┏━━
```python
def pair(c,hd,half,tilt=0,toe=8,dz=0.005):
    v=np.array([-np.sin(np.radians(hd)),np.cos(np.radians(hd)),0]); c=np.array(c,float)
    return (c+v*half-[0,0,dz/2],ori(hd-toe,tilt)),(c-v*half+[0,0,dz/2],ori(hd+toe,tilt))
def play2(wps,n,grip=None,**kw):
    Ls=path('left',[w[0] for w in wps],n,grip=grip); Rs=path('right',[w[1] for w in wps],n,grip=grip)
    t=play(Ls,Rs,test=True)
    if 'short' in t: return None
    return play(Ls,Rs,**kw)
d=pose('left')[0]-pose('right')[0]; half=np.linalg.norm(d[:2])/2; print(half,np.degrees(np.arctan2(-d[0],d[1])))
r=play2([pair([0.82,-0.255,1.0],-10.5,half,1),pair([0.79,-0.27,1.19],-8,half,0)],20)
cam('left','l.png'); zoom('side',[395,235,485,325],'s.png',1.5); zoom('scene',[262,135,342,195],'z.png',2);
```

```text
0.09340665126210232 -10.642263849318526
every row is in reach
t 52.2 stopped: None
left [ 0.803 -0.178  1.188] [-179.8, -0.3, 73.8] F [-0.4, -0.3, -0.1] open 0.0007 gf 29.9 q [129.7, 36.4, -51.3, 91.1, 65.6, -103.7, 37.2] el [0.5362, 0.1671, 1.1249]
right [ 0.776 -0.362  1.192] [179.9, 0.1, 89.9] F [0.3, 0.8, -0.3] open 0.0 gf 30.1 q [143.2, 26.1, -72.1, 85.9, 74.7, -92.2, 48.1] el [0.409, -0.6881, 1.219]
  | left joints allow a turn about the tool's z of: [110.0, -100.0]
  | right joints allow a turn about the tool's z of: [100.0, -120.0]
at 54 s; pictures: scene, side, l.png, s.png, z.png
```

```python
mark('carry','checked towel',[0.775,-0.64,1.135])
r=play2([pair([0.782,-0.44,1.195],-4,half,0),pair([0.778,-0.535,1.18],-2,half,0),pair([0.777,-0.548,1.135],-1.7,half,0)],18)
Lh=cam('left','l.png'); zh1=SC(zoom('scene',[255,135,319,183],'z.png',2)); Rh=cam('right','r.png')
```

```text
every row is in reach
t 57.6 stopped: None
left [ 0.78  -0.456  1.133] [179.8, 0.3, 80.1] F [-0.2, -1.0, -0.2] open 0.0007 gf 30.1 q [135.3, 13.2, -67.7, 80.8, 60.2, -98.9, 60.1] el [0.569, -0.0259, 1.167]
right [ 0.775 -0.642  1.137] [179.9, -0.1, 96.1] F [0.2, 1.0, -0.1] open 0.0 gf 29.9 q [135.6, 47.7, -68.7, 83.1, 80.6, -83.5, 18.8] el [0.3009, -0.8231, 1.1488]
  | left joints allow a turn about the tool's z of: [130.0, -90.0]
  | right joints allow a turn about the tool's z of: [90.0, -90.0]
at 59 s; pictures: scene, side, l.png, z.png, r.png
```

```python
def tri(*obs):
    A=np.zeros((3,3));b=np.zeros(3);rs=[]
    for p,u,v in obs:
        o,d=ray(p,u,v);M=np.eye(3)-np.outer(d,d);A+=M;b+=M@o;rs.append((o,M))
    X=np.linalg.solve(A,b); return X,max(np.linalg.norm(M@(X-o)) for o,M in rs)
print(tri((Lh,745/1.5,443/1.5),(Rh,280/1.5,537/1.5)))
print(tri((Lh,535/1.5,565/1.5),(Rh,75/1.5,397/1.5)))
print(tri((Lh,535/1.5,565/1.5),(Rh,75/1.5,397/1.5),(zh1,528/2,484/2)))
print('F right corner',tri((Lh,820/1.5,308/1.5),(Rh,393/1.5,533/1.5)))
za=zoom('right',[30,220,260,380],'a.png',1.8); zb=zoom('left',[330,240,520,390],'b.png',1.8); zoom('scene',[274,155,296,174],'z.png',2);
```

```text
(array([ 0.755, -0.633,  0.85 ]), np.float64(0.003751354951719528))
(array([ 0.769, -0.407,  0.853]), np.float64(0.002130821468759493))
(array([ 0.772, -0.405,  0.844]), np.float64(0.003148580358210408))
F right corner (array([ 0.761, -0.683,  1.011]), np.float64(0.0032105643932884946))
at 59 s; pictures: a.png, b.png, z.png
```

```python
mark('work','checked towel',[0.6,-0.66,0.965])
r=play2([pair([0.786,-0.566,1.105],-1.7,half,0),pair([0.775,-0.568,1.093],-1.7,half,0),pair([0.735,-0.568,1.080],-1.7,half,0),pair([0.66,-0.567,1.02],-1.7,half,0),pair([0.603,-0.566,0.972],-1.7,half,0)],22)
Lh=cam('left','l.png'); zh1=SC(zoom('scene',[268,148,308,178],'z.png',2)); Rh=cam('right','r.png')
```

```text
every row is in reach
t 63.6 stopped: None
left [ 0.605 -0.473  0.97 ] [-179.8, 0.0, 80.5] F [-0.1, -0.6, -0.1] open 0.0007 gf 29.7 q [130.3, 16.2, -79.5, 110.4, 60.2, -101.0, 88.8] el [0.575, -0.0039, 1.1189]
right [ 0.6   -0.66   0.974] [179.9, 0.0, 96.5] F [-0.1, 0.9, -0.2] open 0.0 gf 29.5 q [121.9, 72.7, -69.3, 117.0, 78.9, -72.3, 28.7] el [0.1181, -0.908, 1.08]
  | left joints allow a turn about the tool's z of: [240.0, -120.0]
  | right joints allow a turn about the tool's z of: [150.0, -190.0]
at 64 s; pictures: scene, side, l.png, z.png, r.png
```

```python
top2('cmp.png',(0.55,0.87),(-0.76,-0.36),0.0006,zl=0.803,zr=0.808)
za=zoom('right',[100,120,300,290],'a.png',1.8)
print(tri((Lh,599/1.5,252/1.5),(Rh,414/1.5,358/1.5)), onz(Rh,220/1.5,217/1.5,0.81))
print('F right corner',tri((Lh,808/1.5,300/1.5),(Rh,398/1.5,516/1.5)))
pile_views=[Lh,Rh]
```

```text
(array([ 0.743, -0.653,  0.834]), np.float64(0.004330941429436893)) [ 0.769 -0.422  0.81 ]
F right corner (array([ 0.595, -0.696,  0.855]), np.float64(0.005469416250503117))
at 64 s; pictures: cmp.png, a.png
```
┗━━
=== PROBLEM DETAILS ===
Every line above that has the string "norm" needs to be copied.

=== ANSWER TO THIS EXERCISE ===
d=pose('left')[0]-pose('right')[0]; half=np.linalg.norm(d[:2])/2; print(half,np.degrees(np.arctan2(-d[0],d[1])))
    X=np.linalg.solve(A,b); return X,max(np.linalg.norm(M@(X-o)) for o,M in rs)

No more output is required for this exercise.